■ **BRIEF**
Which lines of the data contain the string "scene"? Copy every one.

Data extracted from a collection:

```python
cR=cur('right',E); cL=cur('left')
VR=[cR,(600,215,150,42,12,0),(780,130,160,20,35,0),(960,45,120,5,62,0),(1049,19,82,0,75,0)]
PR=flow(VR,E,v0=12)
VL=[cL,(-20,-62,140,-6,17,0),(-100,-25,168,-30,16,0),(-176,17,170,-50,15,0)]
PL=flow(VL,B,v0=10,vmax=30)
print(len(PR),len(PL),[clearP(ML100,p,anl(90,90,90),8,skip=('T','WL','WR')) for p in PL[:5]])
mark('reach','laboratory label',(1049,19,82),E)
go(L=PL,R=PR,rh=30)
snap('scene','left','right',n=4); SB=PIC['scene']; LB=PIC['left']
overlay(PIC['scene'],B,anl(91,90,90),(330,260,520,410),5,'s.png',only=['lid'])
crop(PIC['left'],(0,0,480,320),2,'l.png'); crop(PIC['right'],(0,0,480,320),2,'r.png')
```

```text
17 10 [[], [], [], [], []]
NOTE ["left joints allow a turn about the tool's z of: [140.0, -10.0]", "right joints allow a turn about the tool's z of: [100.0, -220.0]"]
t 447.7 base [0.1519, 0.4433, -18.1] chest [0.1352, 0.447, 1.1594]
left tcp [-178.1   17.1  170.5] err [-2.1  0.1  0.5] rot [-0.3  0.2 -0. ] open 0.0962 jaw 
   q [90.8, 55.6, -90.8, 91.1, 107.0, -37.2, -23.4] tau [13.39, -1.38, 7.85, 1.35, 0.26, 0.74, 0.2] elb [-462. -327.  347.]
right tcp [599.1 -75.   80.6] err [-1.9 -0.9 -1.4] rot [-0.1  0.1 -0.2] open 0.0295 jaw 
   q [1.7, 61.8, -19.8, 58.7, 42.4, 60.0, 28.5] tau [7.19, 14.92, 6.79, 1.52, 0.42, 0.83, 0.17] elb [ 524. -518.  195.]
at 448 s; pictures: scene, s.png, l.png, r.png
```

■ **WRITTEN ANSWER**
snap('scene','left','right',n=4); SB=PIC['scene']; LB=PIC['left']
overlay(PIC['scene'],B,anl(91,90,90),(330,260,520,410),5,'s.png',only=['lid'])
at 448 s; pictures: scene, s.png, l.png, r.png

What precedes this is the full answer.